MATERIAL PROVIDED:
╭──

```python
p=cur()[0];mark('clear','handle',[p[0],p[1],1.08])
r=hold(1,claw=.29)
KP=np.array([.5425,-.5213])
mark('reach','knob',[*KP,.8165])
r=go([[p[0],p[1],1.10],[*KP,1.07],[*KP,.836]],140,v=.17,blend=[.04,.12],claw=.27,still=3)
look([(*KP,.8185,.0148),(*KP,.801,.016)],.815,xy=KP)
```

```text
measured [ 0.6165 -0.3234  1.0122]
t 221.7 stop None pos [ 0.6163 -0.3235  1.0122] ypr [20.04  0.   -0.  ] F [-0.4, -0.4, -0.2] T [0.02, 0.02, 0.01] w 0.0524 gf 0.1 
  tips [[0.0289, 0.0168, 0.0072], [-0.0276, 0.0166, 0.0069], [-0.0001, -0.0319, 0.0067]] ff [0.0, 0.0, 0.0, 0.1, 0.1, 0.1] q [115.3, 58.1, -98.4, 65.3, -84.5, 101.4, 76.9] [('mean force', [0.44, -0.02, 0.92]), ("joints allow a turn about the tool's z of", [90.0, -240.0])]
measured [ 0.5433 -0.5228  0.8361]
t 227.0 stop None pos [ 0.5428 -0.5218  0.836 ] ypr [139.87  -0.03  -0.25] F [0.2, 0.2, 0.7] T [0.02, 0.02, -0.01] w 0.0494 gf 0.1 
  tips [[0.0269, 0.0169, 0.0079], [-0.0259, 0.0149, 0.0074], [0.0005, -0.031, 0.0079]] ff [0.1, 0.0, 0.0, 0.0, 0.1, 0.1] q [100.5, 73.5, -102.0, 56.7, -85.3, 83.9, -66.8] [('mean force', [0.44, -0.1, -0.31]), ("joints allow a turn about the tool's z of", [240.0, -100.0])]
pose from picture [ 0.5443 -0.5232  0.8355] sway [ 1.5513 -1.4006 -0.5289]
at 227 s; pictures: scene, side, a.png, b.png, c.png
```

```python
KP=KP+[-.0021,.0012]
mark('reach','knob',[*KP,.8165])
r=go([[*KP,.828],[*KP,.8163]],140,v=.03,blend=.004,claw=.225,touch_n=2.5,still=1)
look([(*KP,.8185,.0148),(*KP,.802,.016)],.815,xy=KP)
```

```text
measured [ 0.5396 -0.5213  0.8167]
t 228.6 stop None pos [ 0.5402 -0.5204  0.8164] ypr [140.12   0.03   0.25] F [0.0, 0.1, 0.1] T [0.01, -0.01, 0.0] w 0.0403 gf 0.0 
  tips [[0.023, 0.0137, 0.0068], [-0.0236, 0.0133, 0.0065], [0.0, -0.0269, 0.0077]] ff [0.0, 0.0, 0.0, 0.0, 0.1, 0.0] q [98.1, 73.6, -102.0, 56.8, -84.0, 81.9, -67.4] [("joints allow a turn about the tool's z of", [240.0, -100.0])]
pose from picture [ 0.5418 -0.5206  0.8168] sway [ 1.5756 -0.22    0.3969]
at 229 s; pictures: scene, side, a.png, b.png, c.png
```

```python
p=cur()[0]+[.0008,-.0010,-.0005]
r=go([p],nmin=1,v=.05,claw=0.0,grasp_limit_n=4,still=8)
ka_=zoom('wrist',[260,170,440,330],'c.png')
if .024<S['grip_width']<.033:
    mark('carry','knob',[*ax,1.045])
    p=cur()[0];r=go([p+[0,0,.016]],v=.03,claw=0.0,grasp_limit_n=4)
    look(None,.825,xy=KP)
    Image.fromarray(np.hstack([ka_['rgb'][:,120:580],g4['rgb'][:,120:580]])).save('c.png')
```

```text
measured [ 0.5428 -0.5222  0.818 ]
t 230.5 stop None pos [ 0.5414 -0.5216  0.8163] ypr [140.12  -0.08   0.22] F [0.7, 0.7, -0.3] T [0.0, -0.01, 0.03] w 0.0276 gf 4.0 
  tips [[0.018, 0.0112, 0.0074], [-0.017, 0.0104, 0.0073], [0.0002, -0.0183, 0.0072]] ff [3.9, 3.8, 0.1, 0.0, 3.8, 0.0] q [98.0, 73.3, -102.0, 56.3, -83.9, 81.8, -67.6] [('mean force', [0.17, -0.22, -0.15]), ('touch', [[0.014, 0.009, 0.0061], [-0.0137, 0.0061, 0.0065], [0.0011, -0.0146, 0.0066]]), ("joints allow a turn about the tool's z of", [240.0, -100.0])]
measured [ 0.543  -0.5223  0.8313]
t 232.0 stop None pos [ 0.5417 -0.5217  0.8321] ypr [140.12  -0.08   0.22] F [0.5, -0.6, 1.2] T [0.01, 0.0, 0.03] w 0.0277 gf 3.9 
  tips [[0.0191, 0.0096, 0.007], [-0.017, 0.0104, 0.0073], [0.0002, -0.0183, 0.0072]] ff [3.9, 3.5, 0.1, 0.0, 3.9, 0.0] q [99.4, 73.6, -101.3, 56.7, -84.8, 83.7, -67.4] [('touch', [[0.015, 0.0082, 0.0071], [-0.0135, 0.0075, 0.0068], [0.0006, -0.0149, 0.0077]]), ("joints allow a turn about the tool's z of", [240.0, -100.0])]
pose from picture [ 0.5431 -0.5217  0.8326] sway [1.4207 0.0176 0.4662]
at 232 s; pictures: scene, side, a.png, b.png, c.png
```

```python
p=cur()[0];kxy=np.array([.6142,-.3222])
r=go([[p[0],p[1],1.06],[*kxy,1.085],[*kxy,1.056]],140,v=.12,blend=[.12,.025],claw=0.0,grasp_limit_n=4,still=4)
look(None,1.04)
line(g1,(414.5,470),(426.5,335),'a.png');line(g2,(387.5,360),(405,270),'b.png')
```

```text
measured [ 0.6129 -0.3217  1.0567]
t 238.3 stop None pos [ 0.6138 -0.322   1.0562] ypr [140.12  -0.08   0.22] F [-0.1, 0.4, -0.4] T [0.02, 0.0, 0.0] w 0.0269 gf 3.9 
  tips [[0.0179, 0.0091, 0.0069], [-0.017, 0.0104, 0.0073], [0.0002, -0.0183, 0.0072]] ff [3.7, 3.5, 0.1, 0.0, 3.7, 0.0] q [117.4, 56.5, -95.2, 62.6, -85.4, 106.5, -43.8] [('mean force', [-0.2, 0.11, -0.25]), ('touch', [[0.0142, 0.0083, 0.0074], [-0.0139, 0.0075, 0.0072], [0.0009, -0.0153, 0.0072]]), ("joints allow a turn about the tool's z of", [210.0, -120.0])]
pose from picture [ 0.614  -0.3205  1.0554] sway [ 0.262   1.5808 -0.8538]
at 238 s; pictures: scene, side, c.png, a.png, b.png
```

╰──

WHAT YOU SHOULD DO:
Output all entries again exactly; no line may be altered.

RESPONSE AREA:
```python
p=cur()[0];mark('clear','handle',[p[0],p[1],1.08])
r=hold(1,claw=.29)
KP=np.array([.5425,-.5213])
mark('reach','knob',[*KP,.8165])
r=go([[p[0],p[1],1.10],[*KP,1.07],[*KP,.836]],140,v=.17,blend=[.04,.12],claw=.27,still=3)
look([(*KP,.8185,.0148),(*KP,.801,.016)],.815,xy=KP)
```

```text
measured [ 0.6165 -0.3234  1.0122]
t 221.7 stop None pos [ 0.6163 -0.3235  1.0122] ypr [20.04  0.   -0.  ] F [-0.4, -0.4, -0.2] T [0.02, 0.02, 0.01] w 0.0524 gf 0.1 
  tips [[0.0289, 0.0168, 0.0072], [-0.0276, 0.0166, 0.0069], [-0.0001, -0.0319, 0.0067]] ff [0.0, 0.0, 0.0, 0.1, 0.1, 0.1] q [115.3, 58.1, -98.4, 65.3, -84.5, 101.4, 76.9] [('mean force', [0.44, -0.02, 0.92]), ("joints allow a turn about the tool's z of", [90.0, -240.0])]
measured [ 0.5433 -0.5228  0.8361]
t 227.0 stop None pos [ 0.5428 -0.5218  0.836 ] ypr [139.87  -0.03  -0.25] F [0.2, 0.2, 0.7] T [0.02, 0.02, -0.01] w 0.0494 gf 0.1 
  tips [[0.0269, 0.0169, 0.0079], [-0.0259, 0.0149, 0.0074], [0.0005, -0.031, 0.0079]] ff [0.1, 0.0, 0.0, 0.0, 0.1, 0.1] q [100.5, 73.5, -102.0, 56.7, -85.3, 83.9, -66.8] [('mean force', [0.44, -0.1, -0.31]), ("joints allow a turn about the tool's z of", [240.0, -100.0])]
pose from picture [ 0.5443 -0.5232  0.8355] sway [ 1.5513 -1.4006 -0.5289]
at 227 s; pictures: scene, side, a.png, b.png, c.png
```

```python
KP=KP+[-.0021,.0012]
mark('reach','knob',[*KP,.8165])
r=go([[*KP,.828],[*KP,.8163]],140,v=.03,blend=.004,claw=.225,touch_n=2.5,still=1)
look([(*KP,.8185,.0148),(*KP,.802,.016)],.815,xy=KP)
```

```text
measured [ 0.5396 -0.5213  0.8167]
t 228.6 stop None pos [ 0.5402 -0.5204  0.8164] ypr [140.12   0.03   0.25] F [0.0, 0.1, 0.1] T [0.01, -0.01, 0.0] w 0.0403 gf 0.0 
  tips [[0.023, 0.0137, 0.0068], [-0.0236, 0.0133, 0.0065], [0.0, -0.0269, 0.0077]] ff [0.0, 0.0, 0.0, 0.0, 0.1, 0.0] q [98.1, 73.6, -102.0, 56.8, -84.0, 81.9, -67.4] [("joints allow a turn about the tool's z of", [240.0, -100.0])]
pose from picture [ 0.5418 -0.5206  0.8168] sway [ 1.5756 -0.22    0.3969]
at 229 s; pictures: scene, side, a.png, b.png, c.png
```

```python
p=cur()[0]+[.0008,-.0010,-.0005]
r=go([p],nmin=1,v=.05,claw=0.0,grasp_limit_n=4,still=8)
ka_=zoom('wrist',[260,170,440,330],'c.png')
if .024<S['grip_width']<.033:
    mark('carry','knob',[*ax,1.045])
    p=cur()[0];r=go([p+[0,0,.016]],v=.03,claw=0.0,grasp_limit_n=4)
    look(None,.825,xy=KP)
    Image.fromarray(np.hstack([ka_['rgb'][:,120:580],g4['rgb'][:,120:580]])).save('c.png')
```

```text
measured [ 0.5428 -0.5222  0.818 ]
t 230.5 stop None pos [ 0.5414 -0.5216  0.8163] ypr [140.12  -0.08   0.22] F [0.7, 0.7, -0.3] T [0.0, -0.01, 0.03] w 0.0276 gf 4.0 
  tips [[0.018, 0.0112, 0.0074], [-0.017, 0.0104, 0.0073], [0.0002, -0.0183, 0.0072]] ff [3.9, 3.8, 0.1, 0.0, 3.8, 0.0] q [98.0, 73.3, -102.0, 56.3, -83.9, 81.8, -67.6] [('mean force', [0.17, -0.22, -0.15]), ('touch', [[0.014, 0.009, 0.0061], [-0.0137, 0.0061, 0.0065], [0.0011, -0.0146, 0.0066]]), ("joints allow a turn about the tool's z of", [240.0, -100.0])]
measured [ 0.543  -0.5223  0.8313]
t 232.0 stop None pos [ 0.5417 -0.5217  0.8321] ypr [140.12  -0.08   0.22] F [0.5, -0.6, 1.2] T [0.01, 0.0, 0.03] w 0.0277 gf 3.9 
  tips [[0.0191, 0.0096, 0.007], [-0.017, 0.0104, 0.0073], [0.0002, -0.0183, 0.0072]] ff [3.9, 3.5, 0.1, 0.0, 3.9, 0.0] q [99.4, 73.6, -101.3, 56.7, -84.8, 83.7, -67.4] [('touch', [[0.015, 0.0082, 0.0071], [-0.0135, 0.0075, 0.0068], [0.0006, -0.0149, 0.0077]]), ("joints allow a turn about the tool's z of", [240.0, -100.0])]
pose from picture [ 0.5431 -0.5217  0.8326] sway [1.4207 0.0176 0.4662]
at 232 s; pictures: scene, side, a.png, b.png, c.png
```

```python
p=cur()[0];kxy=np.array([.6142,-.3222])
r=go([[p[0],p[1],1.06],[*kxy,1.085],[*kxy,1.056]],140,v=.12,blend=[.12,.025],claw=0.0,grasp_limit_n=4,still=4)
look(None,1.04)
line(g1,(414.5,470),(426.5,335),'a.png');line(g2,(387.5,360),(405,270),'b.png')
```

```text
measured [ 0.6129 -0.3217  1.0567]
t 238.3 stop None pos [ 0.6138 -0.322   1.0562] ypr [140.12  -0.08   0.22] F [-0.1, 0.4, -0.4] T [0.02, 0.0, 0.0] w 0.0269 gf 3.9 
  tips [[0.0179, 0.0091, 0.0069], [-0.017, 0.0104, 0.0073], [0.0002, -0.0183, 0.0072]] ff [3.7, 3.5, 0.1, 0.0, 3.7, 0.0] q [117.4, 56.5, -95.2, 62.6, -85.4, 106.5, -43.8] [('mean force', [-0.2, 0.11, -0.25]), ('touch', [[0.0142, 0.0083, 0.0074], [-0.0139, 0.0075, 0.0072], [0.0009, -0.0153, 0.0072]]), ("joints allow a turn about the tool's z of", [210.0, -120.0])]
pose from picture [ 0.614  -0.3205  1.0554] sway [ 0.262   1.5808 -0.8538]
at 238 s; pictures: scene, side, c.png, a.png, b.png
```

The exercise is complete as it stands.